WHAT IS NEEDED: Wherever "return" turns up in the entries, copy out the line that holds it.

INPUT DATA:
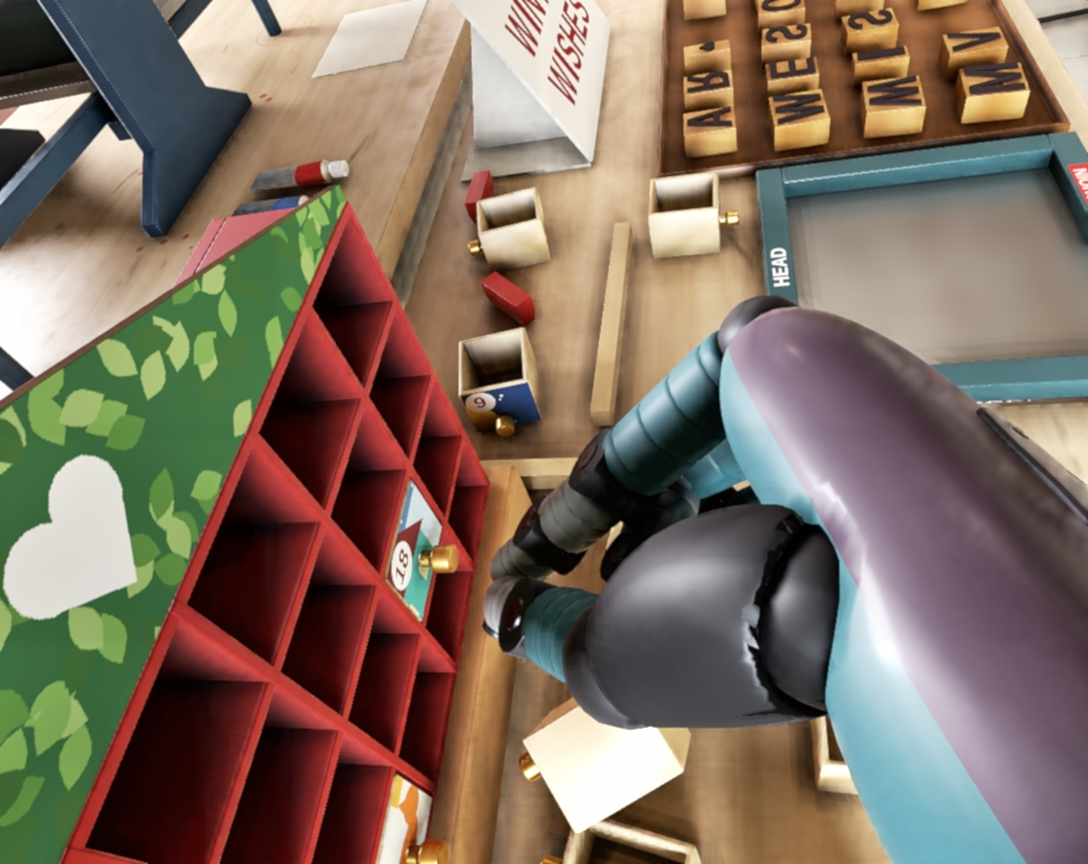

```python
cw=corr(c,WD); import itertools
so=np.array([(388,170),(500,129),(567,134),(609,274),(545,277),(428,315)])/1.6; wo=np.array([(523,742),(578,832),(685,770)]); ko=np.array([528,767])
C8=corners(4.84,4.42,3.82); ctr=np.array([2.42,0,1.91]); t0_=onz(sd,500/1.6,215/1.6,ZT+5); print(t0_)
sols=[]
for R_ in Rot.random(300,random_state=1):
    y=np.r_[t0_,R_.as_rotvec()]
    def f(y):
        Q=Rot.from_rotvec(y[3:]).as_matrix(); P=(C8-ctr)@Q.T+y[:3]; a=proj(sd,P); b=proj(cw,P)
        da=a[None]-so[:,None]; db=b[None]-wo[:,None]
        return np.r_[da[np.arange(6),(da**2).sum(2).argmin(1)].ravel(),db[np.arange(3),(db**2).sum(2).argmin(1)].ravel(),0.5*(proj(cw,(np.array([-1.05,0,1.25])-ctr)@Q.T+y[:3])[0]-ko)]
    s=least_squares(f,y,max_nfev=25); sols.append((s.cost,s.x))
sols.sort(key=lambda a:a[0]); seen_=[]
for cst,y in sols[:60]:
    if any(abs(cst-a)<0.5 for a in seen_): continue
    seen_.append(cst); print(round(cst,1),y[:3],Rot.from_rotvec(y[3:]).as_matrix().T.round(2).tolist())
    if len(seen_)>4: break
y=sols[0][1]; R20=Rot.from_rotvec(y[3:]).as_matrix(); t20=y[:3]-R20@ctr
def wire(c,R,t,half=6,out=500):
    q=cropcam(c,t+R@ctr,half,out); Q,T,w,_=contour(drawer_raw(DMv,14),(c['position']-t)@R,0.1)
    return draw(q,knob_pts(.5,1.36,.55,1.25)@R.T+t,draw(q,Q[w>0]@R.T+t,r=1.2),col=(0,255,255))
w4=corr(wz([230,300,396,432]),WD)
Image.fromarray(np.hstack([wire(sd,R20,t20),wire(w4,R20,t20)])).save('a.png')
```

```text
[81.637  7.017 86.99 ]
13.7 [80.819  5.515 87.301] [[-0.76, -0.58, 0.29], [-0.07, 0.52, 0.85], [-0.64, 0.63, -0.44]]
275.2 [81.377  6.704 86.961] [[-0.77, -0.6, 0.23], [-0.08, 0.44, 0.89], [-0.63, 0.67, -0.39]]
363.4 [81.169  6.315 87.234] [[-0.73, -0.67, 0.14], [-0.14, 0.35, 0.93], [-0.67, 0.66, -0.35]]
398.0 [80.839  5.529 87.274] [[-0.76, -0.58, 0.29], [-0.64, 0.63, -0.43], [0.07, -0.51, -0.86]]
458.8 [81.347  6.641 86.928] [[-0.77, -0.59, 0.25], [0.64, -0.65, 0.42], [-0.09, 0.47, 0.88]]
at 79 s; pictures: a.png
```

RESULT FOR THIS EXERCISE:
        return np.r_[da[np.arange(6),(da**2).sum(2).argmin(1)].ravel(),db[np.arange(3),(db**2).sum(2).argmin(1)].ravel(),0.5*(proj(cw,(np.array([-1.05,0,1.25])-ctr)@Q.T+y[:3])[0]-ko)]
    return draw(q,knob_pts(.5,1.36,.55,1.25)@R.T+t,draw(q,Q[w>0]@R.T+t,r=1.2),col=(0,255,255))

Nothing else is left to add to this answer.